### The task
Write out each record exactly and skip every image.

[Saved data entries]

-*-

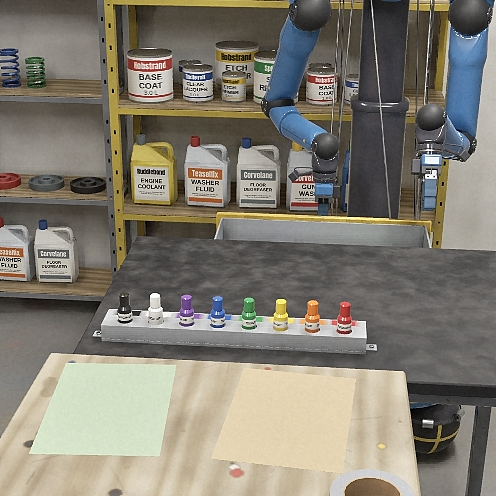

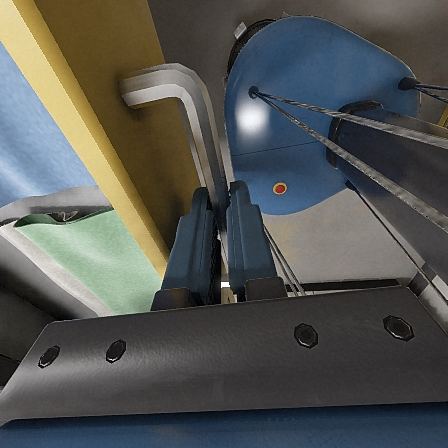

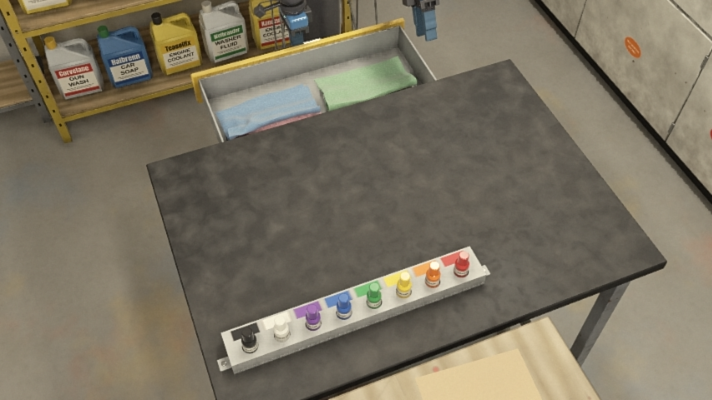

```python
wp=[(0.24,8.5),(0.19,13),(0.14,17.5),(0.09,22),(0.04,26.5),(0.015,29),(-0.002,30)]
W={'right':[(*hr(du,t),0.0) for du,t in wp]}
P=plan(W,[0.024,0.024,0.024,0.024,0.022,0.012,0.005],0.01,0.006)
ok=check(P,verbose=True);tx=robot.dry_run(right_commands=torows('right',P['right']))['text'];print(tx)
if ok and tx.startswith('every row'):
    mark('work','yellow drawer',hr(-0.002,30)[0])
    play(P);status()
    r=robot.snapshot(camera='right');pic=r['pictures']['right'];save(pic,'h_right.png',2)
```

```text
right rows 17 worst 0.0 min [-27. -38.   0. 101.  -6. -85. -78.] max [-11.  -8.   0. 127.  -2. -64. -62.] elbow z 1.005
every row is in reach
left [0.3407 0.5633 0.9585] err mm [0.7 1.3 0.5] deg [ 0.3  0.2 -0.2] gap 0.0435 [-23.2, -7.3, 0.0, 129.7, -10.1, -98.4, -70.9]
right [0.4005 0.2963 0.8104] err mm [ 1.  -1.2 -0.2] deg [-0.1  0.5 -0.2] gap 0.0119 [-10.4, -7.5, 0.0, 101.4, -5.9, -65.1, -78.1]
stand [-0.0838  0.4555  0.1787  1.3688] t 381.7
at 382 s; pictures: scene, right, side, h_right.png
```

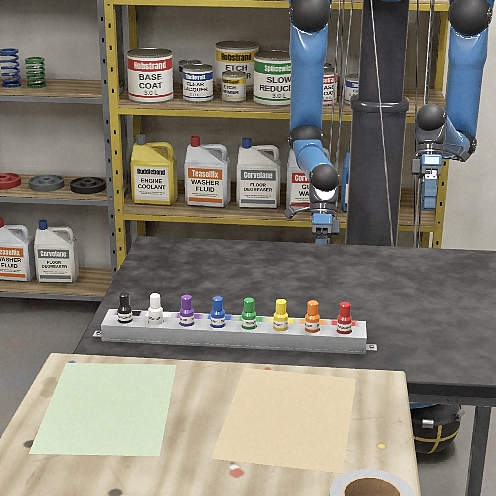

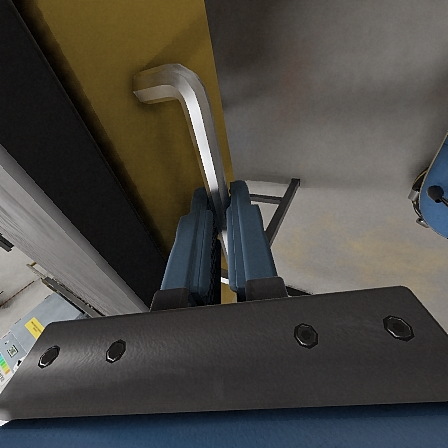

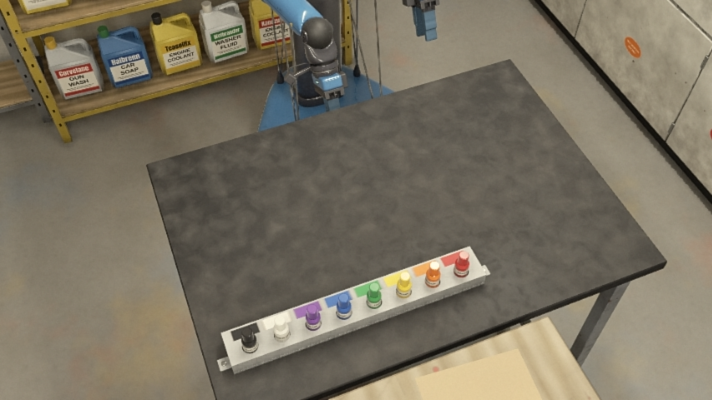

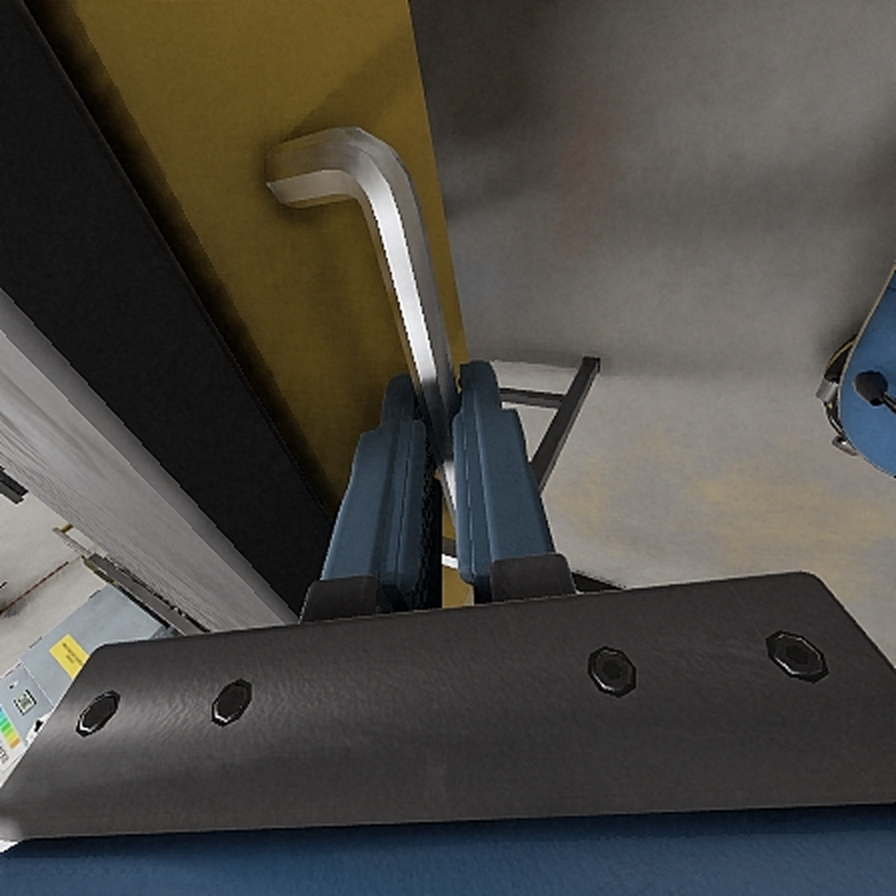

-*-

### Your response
```python
wp=[(0.24,8.5),(0.19,13),(0.14,17.5),(0.09,22),(0.04,26.5),(0.015,29),(-0.002,30)]
W={'right':[(*hr(du,t),0.0) for du,t in wp]}
P=plan(W,[0.024,0.024,0.024,0.024,0.022,0.012,0.005],0.01,0.006)
ok=check(P,verbose=True);tx=robot.dry_run(right_commands=torows('right',P['right']))['text'];print(tx)
if ok and tx.startswith('every row'):
    mark('work','yellow drawer',hr(-0.002,30)[0])
    play(P);status()
    r=robot.snapshot(camera='right');pic=r['pictures']['right'];save(pic,'h_right.png',2)
```

```text
right rows 17 worst 0.0 min [-27. -38.   0. 101.  -6. -85. -78.] max [-11.  -8.   0. 127.  -2. -64. -62.] elbow z 1.005
every row is in reach
left [0.3407 0.5633 0.9585] err mm [0.7 1.3 0.5] deg [ 0.3  0.2 -0.2] gap 0.0435 [-23.2, -7.3, 0.0, 129.7, -10.1, -98.4, -70.9]
right [0.4005 0.2963 0.8104] err mm [ 1.  -1.2 -0.2] deg [-0.1  0.5 -0.2] gap 0.0119 [-10.4, -7.5, 0.0, 101.4, -5.9, -65.1, -78.1]
stand [-0.0838  0.4555  0.1787  1.3688] t 381.7
at 382 s; pictures: scene, right, side, h_right.png
```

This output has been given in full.